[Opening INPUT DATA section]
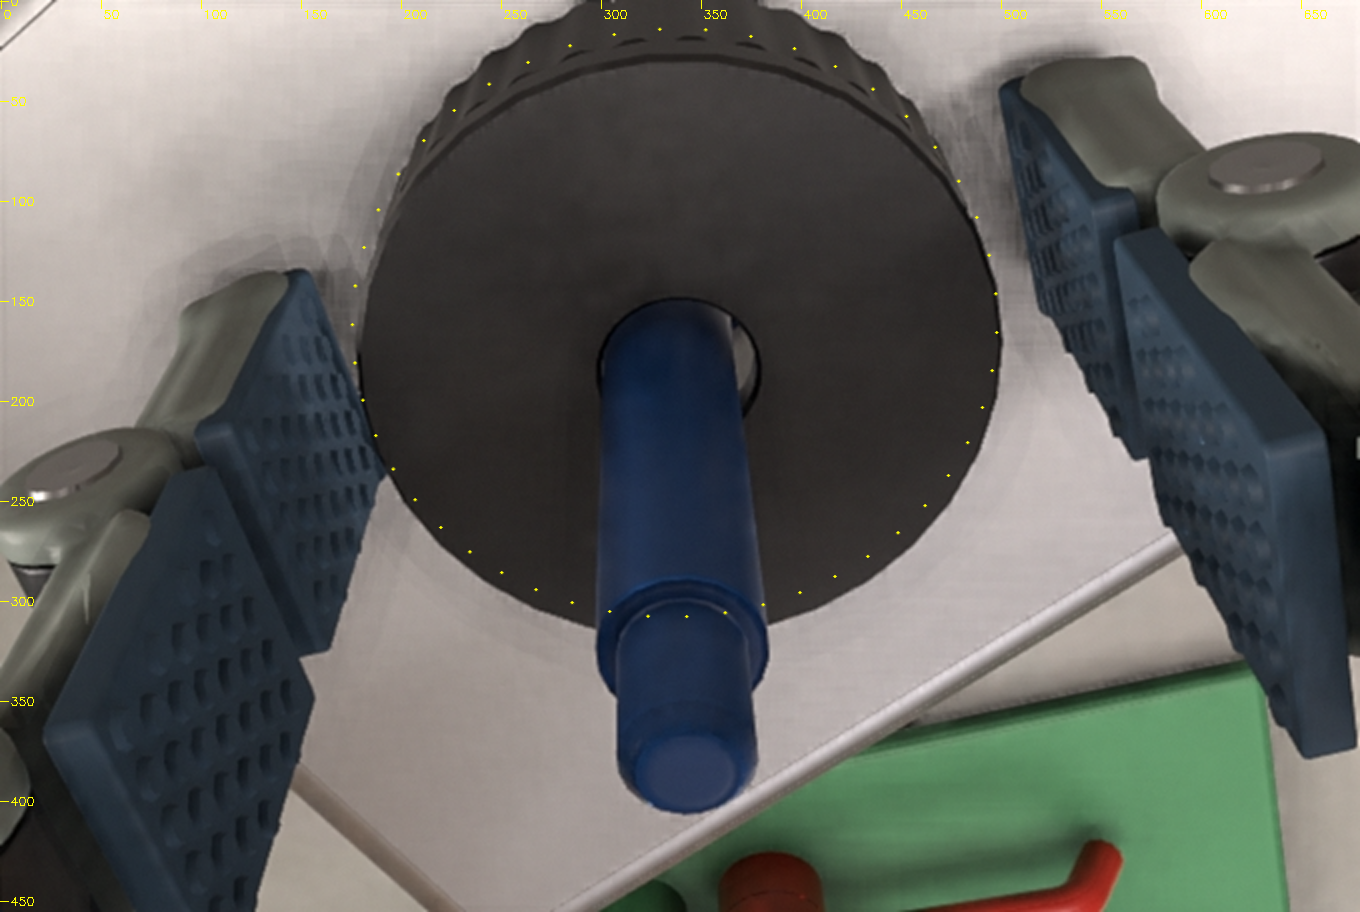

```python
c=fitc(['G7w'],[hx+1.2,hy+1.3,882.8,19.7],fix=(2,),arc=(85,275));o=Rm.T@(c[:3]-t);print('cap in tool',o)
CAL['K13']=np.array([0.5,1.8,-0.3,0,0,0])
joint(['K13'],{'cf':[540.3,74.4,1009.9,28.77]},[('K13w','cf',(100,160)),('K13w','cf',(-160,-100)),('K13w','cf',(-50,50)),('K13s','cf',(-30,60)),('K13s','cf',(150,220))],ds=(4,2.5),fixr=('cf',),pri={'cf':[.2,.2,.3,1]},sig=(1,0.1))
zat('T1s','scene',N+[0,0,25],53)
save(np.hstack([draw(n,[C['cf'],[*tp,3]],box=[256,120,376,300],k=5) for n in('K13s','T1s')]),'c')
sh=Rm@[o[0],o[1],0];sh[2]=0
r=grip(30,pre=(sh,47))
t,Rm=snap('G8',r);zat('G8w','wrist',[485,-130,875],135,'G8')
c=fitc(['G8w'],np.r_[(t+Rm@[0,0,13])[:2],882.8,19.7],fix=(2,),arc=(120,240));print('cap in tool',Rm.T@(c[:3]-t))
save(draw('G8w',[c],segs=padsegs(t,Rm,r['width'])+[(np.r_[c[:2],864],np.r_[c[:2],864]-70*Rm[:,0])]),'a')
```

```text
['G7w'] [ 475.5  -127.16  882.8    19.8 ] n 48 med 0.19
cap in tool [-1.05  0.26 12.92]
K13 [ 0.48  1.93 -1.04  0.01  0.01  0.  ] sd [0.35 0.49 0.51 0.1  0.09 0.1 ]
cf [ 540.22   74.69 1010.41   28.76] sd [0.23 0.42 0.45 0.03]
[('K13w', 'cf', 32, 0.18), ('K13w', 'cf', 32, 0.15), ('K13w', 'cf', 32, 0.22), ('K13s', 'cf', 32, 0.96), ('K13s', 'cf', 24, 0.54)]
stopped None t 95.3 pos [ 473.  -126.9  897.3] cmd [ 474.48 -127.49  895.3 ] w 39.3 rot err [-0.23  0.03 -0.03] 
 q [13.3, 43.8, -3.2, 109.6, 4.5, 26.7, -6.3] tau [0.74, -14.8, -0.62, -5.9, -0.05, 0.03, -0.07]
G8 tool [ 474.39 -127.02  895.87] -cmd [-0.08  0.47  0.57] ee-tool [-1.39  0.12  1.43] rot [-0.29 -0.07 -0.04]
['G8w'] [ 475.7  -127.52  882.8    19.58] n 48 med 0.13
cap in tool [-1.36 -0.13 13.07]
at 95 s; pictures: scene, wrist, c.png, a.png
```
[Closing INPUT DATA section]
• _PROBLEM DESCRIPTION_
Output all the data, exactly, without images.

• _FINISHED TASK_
```python
c=fitc(['G7w'],[hx+1.2,hy+1.3,882.8,19.7],fix=(2,),arc=(85,275));o=Rm.T@(c[:3]-t);print('cap in tool',o)
CAL['K13']=np.array([0.5,1.8,-0.3,0,0,0])
joint(['K13'],{'cf':[540.3,74.4,1009.9,28.77]},[('K13w','cf',(100,160)),('K13w','cf',(-160,-100)),('K13w','cf',(-50,50)),('K13s','cf',(-30,60)),('K13s','cf',(150,220))],ds=(4,2.5),fixr=('cf',),pri={'cf':[.2,.2,.3,1]},sig=(1,0.1))
zat('T1s','scene',N+[0,0,25],53)
save(np.hstack([draw(n,[C['cf'],[*tp,3]],box=[256,120,376,300],k=5) for n in('K13s','T1s')]),'c')
sh=Rm@[o[0],o[1],0];sh[2]=0
r=grip(30,pre=(sh,47))
t,Rm=snap('G8',r);zat('G8w','wrist',[485,-130,875],135,'G8')
c=fitc(['G8w'],np.r_[(t+Rm@[0,0,13])[:2],882.8,19.7],fix=(2,),arc=(120,240));print('cap in tool',Rm.T@(c[:3]-t))
save(draw('G8w',[c],segs=padsegs(t,Rm,r['width'])+[(np.r_[c[:2],864],np.r_[c[:2],864]-70*Rm[:,0])]),'a')
```

```text
['G7w'] [ 475.5  -127.16  882.8    19.8 ] n 48 med 0.19
cap in tool [-1.05  0.26 12.92]
K13 [ 0.48  1.93 -1.04  0.01  0.01  0.  ] sd [0.35 0.49 0.51 0.1  0.09 0.1 ]
cf [ 540.22   74.69 1010.41   28.76] sd [0.23 0.42 0.45 0.03]
[('K13w', 'cf', 32, 0.18), ('K13w', 'cf', 32, 0.15), ('K13w', 'cf', 32, 0.22), ('K13s', 'cf', 32, 0.96), ('K13s', 'cf', 24, 0.54)]
stopped None t 95.3 pos [ 473.  -126.9  897.3] cmd [ 474.48 -127.49  895.3 ] w 39.3 rot err [-0.23  0.03 -0.03] 
 q [13.3, 43.8, -3.2, 109.6, 4.5, 26.7, -6.3] tau [0.74, -14.8, -0.62, -5.9, -0.05, 0.03, -0.07]
G8 tool [ 474.39 -127.02  895.87] -cmd [-0.08  0.47  0.57] ee-tool [-1.39  0.12  1.43] rot [-0.29 -0.07 -0.04]
['G8w'] [ 475.7  -127.52  882.8    19.58] n 48 med 0.13
cap in tool [-1.36 -0.13 13.07]
at 95 s; pictures: scene, wrist, c.png, a.png
```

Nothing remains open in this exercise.